What Can Research Tell Us About Custody Determination?

There is an inherent and confounding fatal flaw to all custody-outcomes research—self-selection. Neither parents nor children ethically can be randomly assigned to different custody arrangements to do a true experiment. Thus, it is not possible to ascertain  the  independent  contributions  of  the  “before” individual differences of mothers, fathers, and children that led them to choose joint custody and the “after” consequences or outcomes of having experienced joint custody.
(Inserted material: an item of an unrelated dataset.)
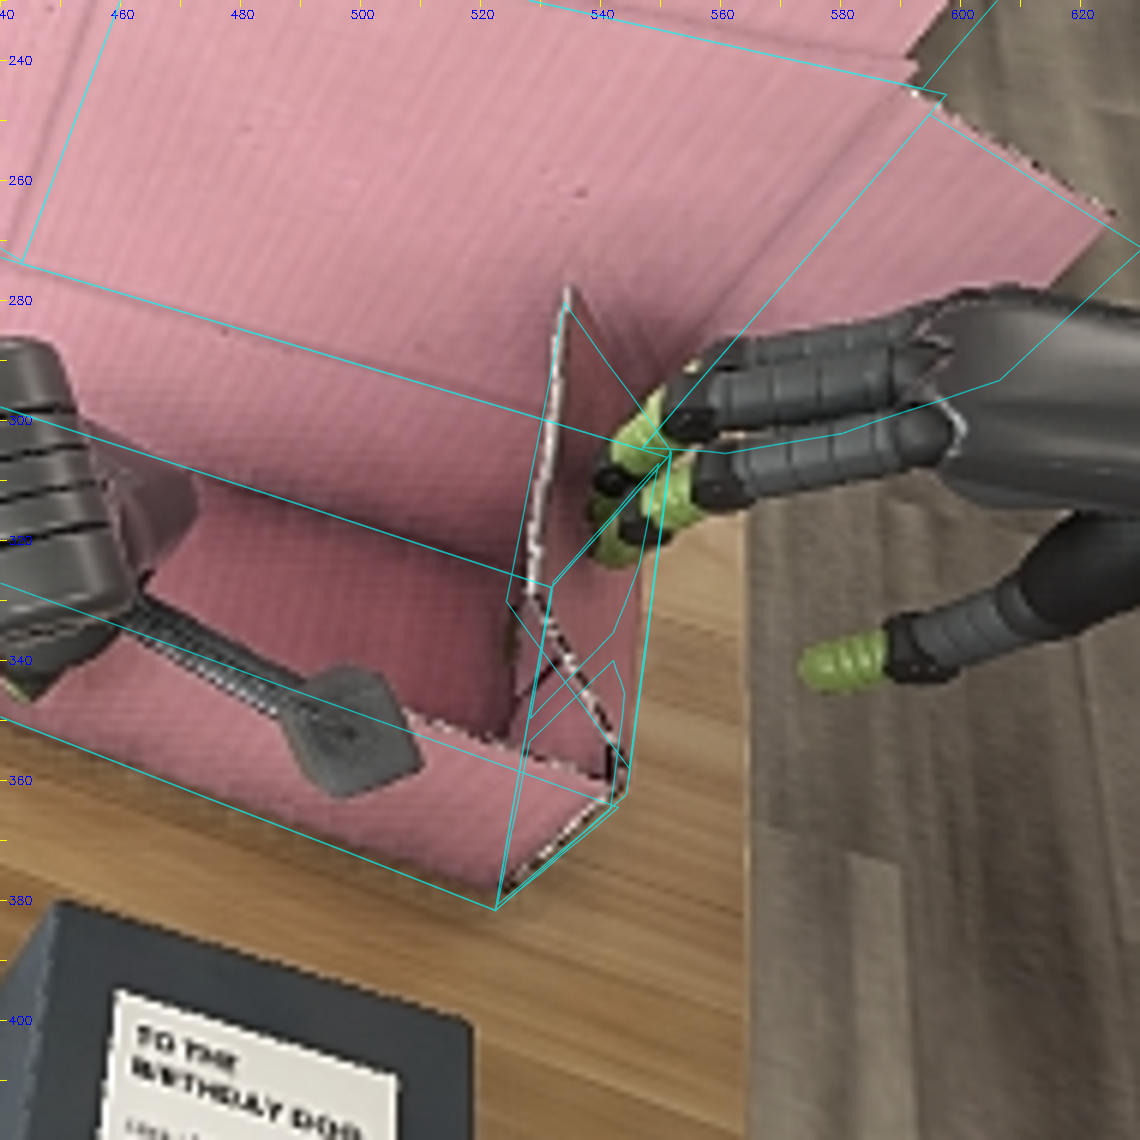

Within this limitation, however, there are two lines of research that suggest Iowa may be on the right track. First, studies undertaken in Arizona and Florida report that young adult children of divorce wanted more time with their fathers (more custody time) and more emotional quality time (companionship, sharing activities, leisure, fun, play) than young adult children from intact families. Second, literature reviews uniformly conclude that gender similarities are far greater than gender differences in a parenting capacity. Mothers and fathers, in short, make equally competent parents. What makes these findings striking is the fact that this empirical research has rendered wrong and overruled decades of false legal presumptions.

Summary

Today, both joint custody and child support are highly controversial social and legal issues. Both are in flux, both will change, and both have clear sides. Generally speaking, children and fathers of divorce perceive their best interests to be best served by joint legal and physical custody. Some mothers also see it this way, but other mothers see their interests as best served by sole legal and physical custody. Custody battles are not likely to disappear, but their costs to all parties involved appear to be best mitigated with the equal opportunity principles embedded in joint legal and joint physical custody presumptions.

 

References:

  1. Bauserman, R. (2002). Child adjustment in joint-custody versus sole-custody arrangements: A meta-analytic review. Journal of Family Psychology, 16(1), 91–102.
  2. Braver, S. L., & O’Connell, D. (1998). Divorced dads: Shattering the myths. New York: Tarcher/Putnam.
  3. Fabricius, W. V., & Hall, A. (2000). Young adults’ perspectives on divorce living arrangements. Family and Conciliation Courts Review, 38(4), 446–461.
  4. Finley, E. (2002). The best interest of the child and the eye of the beholder [Review of C. Panter-Brick & M. T. Smith (Eds.), Abandoned children]. Contemporary Psychology, APA Review of Books, 47(5), 629–631.
  5. Joint custody from the child’s point of view, http://www.gocrc.com
  6. Joint custody  from  the  father’s  point  of  view,  http://www.deltabravnet
  7. Joint custody from the mother’s point of view, http://www.now.org
  8. Lamb, M. E. (2002). Placing children’s interests first: Developmentally appropriate parenting Virginia Journal of Social Policy and Law, 10, 98–119.
  9. Thompson, R. A. (1994). The role of the father after divorce. In The Future of Children, Vol. 4, No. 1: Children and divorce (pp. 210–235). San  Francisco:  Center  for  the  Future  of Children.